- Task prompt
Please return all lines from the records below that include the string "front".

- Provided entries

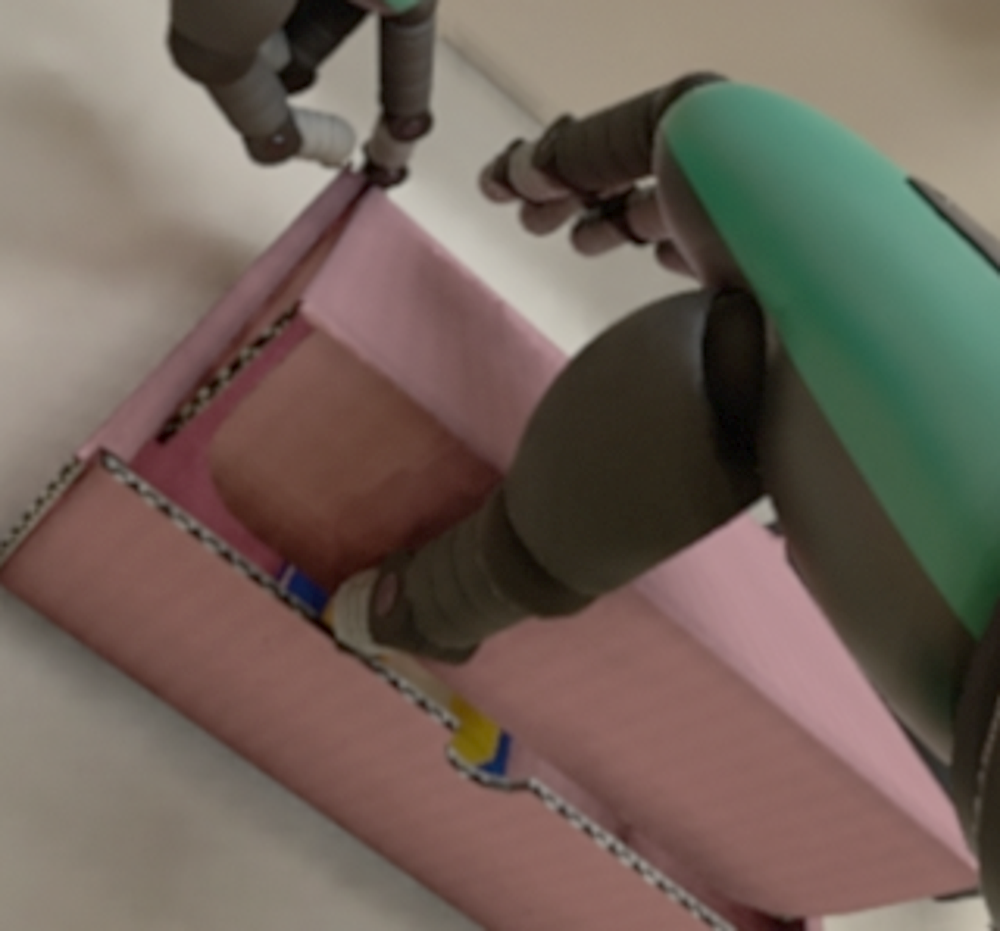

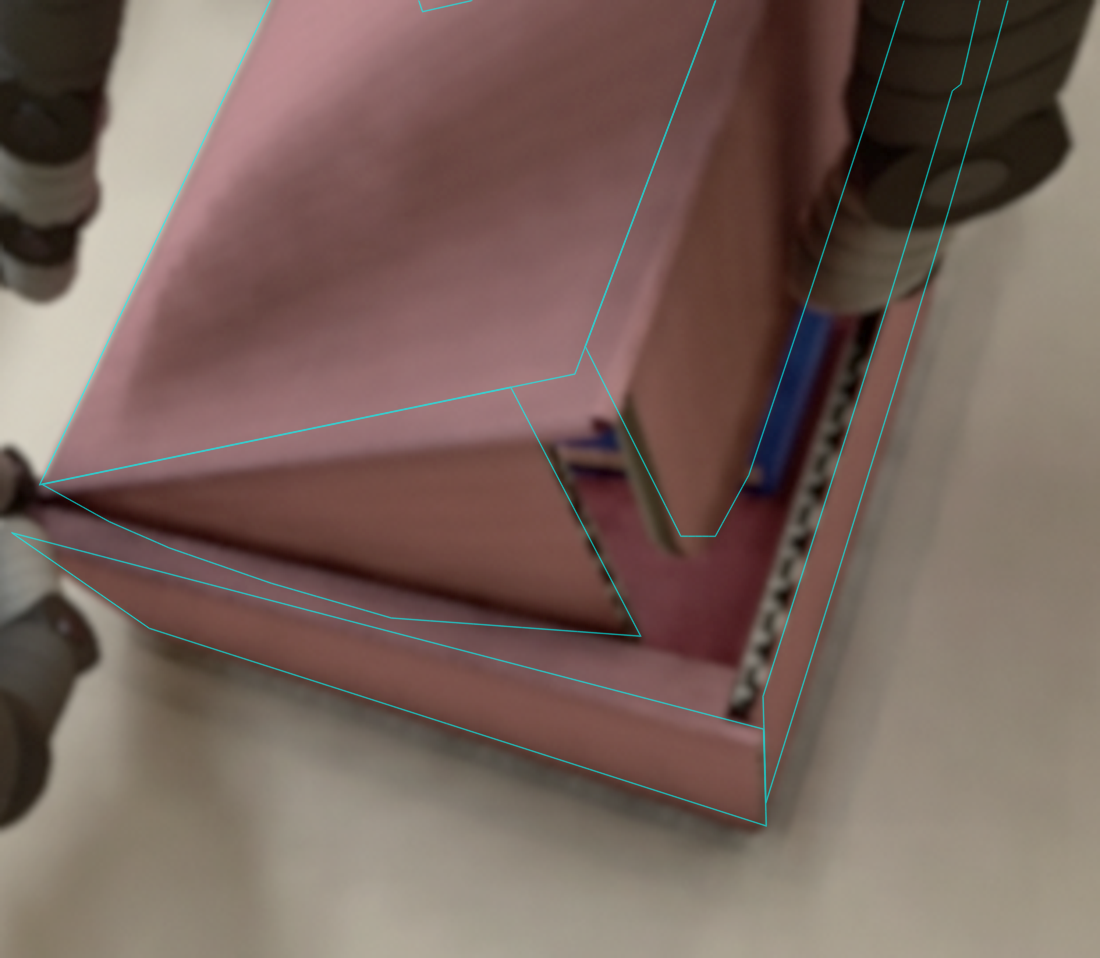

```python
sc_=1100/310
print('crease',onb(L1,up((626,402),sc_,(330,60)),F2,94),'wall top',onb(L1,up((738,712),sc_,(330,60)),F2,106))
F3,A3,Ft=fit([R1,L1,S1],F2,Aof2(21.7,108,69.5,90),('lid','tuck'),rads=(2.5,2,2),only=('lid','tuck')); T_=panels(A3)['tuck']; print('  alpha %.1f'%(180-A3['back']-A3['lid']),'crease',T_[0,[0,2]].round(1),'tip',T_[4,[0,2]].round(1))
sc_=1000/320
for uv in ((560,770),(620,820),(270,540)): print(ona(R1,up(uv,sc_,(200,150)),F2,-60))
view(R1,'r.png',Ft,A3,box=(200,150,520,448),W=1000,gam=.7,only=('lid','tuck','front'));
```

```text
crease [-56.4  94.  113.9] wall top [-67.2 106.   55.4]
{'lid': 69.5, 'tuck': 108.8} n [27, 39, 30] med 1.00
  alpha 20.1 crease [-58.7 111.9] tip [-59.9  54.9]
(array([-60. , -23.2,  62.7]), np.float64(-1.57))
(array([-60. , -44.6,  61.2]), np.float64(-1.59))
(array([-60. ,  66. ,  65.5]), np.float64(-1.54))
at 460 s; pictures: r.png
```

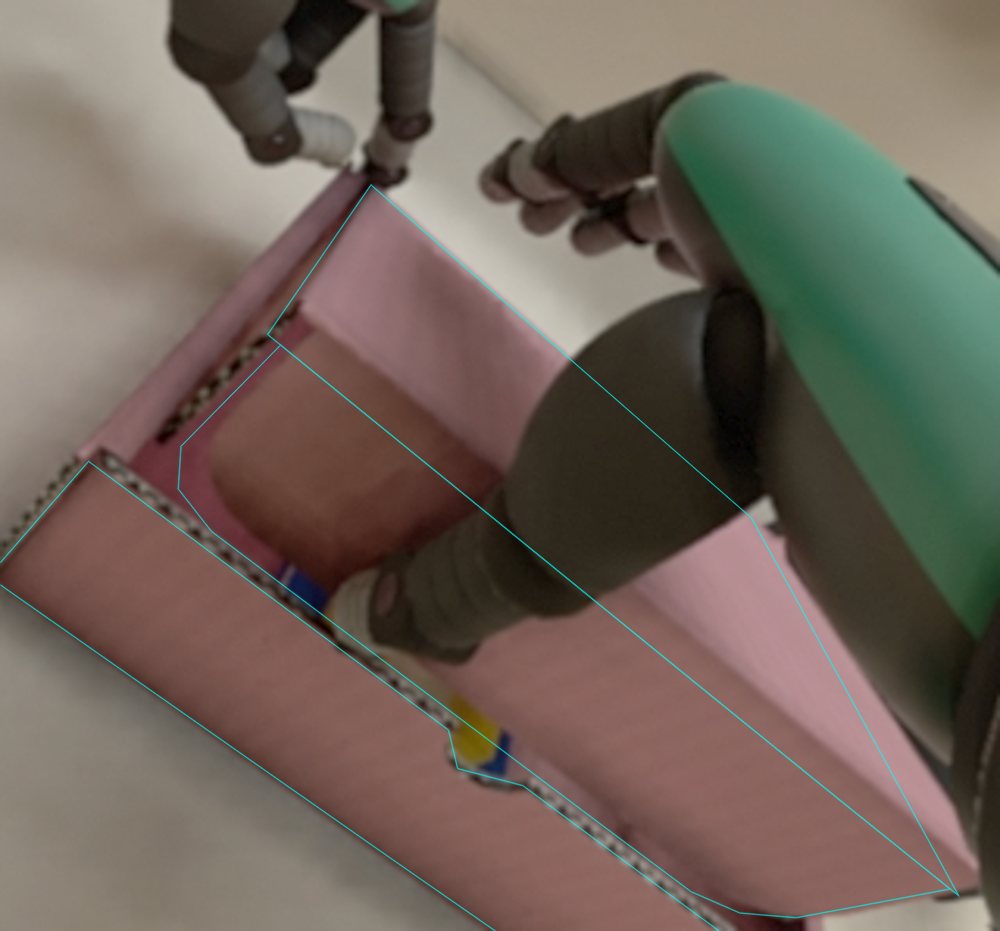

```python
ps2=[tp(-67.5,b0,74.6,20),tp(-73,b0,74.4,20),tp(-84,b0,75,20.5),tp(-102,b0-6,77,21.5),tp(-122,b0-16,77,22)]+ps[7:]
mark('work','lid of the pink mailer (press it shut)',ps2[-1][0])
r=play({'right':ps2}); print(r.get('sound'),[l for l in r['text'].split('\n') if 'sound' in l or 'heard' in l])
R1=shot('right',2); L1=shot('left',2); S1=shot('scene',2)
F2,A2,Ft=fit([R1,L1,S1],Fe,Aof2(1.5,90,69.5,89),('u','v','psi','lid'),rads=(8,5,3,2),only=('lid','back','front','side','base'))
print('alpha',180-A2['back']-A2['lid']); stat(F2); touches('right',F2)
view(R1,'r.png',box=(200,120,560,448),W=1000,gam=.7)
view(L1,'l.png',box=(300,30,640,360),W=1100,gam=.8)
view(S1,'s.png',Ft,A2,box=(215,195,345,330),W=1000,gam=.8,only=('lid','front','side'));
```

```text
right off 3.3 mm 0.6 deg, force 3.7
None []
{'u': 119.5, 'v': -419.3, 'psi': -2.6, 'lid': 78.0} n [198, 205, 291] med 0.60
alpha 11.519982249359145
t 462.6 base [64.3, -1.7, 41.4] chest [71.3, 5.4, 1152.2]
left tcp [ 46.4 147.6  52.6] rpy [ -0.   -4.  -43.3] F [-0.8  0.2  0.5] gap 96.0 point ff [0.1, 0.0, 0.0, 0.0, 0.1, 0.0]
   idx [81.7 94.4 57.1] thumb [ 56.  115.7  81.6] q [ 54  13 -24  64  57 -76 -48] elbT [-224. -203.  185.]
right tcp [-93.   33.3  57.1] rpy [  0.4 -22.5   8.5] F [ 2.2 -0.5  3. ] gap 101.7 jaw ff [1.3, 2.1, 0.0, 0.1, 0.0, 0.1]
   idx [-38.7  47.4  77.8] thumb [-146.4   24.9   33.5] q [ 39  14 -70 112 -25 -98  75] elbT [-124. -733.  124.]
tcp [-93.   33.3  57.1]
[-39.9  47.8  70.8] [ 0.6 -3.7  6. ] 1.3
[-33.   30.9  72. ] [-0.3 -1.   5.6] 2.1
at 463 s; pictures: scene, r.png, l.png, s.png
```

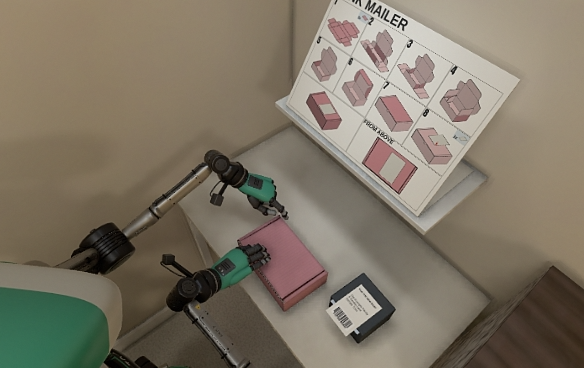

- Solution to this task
view(R1,'r.png',Ft,A3,box=(200,150,520,448),W=1000,gam=.7,only=('lid','tuck','front'));
F2,A2,Ft=fit([R1,L1,S1],Fe,Aof2(1.5,90,69.5,89),('u','v','psi','lid'),rads=(8,5,3,2),only=('lid','back','front','side','base'))
view(S1,'s.png',Ft,A2,box=(215,195,345,330),W=1000,gam=.8,only=('lid','front','side'));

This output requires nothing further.